Il tuo pregio ed il tuo difetto?
Credo che una delle mie maggiori debolezze sia il fatto che la mia mente corre continuamente. Per questo motivo spesso faccio fatica a vedere i piccoli passi necessari per raggiungere un determinato obiettivo; a volte tutto questo è anche molto stressante e ho costantemente la sensazione che il tempo non sia mai sufficiente. Uno dei miei punti di forza, invece, è l’entusiasmo naturale che provo nell’insegnare agli altri. Sono abbastanza sicuro di dover ringraziare mio padre, che purtroppo non c’è più, per avermi trasmesso questa capacità. Credo che questa attitudine emerga chiaramente anche durante le mie esibizioni dal vivo.

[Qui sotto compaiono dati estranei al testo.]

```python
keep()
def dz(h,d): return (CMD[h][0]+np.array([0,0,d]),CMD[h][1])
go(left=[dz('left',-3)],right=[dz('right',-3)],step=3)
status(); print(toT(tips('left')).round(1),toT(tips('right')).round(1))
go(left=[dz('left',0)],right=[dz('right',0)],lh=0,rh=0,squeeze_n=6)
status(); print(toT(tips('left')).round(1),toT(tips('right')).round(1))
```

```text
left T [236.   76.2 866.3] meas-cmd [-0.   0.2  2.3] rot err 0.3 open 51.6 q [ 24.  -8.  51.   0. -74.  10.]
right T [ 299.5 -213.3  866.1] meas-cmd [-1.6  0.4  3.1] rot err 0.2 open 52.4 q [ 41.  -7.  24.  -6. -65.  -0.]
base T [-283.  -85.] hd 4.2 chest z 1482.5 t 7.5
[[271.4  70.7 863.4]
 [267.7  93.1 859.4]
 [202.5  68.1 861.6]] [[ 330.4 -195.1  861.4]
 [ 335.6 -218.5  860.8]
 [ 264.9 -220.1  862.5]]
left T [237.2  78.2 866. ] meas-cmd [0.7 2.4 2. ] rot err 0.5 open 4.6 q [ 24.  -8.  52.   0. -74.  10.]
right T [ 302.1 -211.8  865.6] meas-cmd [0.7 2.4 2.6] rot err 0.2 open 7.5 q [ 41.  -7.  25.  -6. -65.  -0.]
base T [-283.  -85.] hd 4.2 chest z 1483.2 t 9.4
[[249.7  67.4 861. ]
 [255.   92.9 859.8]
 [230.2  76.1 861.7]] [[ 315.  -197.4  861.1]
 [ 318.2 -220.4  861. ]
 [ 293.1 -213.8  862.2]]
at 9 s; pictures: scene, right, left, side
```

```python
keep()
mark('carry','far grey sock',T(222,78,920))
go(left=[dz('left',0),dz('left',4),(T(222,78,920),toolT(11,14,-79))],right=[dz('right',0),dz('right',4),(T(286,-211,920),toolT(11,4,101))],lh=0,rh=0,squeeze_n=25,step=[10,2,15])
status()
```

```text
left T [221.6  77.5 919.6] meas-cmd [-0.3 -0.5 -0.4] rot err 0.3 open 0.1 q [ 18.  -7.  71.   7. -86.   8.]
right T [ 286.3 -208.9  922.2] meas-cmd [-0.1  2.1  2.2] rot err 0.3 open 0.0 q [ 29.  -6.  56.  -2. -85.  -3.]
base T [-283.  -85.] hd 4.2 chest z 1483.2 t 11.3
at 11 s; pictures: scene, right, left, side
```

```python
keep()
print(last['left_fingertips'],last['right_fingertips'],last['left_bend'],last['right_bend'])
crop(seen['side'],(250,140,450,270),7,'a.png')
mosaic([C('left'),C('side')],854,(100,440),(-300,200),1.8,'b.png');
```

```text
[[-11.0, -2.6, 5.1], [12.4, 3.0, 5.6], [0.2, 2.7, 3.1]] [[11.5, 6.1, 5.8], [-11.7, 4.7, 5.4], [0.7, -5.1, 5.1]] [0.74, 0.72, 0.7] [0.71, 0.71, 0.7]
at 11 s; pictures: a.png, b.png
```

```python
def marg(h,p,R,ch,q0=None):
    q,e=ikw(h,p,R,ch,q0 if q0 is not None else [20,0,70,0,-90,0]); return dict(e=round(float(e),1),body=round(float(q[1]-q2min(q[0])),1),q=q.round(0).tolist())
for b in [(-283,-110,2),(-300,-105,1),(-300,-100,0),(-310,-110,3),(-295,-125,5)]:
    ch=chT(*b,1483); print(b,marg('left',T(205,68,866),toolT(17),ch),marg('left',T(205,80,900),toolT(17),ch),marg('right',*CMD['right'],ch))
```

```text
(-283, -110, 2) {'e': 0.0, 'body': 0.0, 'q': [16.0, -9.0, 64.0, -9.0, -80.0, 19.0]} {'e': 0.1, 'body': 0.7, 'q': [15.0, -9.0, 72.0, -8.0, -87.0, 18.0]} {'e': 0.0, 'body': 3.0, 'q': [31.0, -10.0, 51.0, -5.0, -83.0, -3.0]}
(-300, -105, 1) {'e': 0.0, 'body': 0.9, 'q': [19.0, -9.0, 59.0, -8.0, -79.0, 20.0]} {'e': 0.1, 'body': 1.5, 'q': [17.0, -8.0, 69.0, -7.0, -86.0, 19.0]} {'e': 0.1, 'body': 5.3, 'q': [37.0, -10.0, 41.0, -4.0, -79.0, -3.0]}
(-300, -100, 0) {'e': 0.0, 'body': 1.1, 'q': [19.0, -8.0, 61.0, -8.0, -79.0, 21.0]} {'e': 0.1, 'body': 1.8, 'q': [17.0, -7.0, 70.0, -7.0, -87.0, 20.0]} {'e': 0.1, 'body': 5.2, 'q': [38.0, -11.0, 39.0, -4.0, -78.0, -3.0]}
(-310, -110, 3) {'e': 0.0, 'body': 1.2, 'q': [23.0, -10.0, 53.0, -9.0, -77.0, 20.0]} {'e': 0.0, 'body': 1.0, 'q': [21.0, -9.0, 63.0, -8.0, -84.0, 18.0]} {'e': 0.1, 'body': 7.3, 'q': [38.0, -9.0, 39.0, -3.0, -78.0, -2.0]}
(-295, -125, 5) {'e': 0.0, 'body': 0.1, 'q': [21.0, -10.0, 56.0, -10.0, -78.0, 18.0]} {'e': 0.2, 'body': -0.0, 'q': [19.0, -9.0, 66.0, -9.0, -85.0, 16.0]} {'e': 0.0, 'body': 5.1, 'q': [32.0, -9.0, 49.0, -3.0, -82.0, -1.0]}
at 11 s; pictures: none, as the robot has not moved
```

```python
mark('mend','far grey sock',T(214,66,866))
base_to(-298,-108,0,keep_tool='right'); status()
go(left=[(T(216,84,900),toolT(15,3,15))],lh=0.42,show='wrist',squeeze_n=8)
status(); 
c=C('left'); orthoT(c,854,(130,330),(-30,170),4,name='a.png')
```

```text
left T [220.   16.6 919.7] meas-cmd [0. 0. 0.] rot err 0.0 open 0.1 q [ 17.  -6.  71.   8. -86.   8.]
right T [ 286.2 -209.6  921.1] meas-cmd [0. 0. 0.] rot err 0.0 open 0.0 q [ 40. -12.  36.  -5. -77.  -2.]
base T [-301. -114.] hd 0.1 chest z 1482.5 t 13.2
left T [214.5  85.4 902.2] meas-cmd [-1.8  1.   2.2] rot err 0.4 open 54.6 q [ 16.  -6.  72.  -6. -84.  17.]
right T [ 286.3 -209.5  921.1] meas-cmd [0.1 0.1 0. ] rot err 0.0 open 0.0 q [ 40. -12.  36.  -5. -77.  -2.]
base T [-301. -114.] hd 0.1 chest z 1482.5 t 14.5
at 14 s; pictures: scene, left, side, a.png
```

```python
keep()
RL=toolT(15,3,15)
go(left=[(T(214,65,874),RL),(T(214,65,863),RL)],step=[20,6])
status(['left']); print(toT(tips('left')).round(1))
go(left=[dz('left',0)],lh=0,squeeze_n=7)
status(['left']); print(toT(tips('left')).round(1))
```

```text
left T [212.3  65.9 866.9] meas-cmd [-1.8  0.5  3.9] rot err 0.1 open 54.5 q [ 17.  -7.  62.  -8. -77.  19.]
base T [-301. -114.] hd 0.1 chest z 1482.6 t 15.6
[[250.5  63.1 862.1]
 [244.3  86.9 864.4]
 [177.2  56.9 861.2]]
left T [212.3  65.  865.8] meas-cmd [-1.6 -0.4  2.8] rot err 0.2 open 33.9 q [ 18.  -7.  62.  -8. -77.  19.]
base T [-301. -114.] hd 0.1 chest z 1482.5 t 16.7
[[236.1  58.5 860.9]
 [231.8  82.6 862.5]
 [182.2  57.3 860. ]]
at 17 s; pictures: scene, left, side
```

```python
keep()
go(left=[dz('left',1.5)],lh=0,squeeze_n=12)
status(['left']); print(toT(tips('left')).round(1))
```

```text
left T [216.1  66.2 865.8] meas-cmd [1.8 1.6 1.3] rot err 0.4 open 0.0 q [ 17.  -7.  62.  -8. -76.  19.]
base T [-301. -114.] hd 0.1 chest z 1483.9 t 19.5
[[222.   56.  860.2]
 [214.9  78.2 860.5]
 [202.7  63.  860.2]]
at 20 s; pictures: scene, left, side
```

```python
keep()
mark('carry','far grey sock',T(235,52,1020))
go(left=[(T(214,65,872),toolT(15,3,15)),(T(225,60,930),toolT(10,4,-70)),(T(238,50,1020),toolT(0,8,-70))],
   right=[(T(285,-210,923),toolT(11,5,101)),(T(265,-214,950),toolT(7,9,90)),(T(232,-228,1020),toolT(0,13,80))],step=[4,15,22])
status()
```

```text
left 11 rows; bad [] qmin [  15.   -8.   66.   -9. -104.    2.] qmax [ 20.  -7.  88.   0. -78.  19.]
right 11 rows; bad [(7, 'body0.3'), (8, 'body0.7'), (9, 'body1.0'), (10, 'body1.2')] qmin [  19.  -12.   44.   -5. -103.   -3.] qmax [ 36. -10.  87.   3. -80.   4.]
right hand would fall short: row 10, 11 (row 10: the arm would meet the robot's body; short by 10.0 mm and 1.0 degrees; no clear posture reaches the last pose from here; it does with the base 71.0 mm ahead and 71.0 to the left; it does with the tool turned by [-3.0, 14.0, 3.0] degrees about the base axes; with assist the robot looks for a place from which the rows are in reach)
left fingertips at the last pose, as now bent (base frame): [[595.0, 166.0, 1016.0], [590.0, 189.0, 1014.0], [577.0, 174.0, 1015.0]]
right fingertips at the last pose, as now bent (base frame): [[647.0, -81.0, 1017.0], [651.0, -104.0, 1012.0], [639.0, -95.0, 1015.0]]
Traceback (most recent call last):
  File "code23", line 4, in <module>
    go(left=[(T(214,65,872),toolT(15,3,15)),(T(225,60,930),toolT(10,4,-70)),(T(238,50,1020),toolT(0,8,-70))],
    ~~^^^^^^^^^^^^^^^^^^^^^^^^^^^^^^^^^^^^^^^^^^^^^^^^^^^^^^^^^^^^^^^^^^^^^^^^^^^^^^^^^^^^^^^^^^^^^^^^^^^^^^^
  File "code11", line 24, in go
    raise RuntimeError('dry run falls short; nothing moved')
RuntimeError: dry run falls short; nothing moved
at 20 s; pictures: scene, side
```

L’errore che non rifaresti?
Fumare marijuana tutti i giorni per quindici anni consecutivi. Ho iniziato molto giovane per affrontare alcune difficoltà, ma è evidente che sia stato un pessimo modo di gestire i problemi. Se un giorno dovessi sentire di nuovo il bisogno di ricorrere a una forma di automedicazione, la prima cosa che farei sarebbe chiamare uno psicologo.
La scelta migliore della tua vita?
Aver deciso di seguire fino in fondo il desiderio di essere l’artista che ho sempre sentito di essere. È l’unica costante che ha sempre accompagnato la mia vita.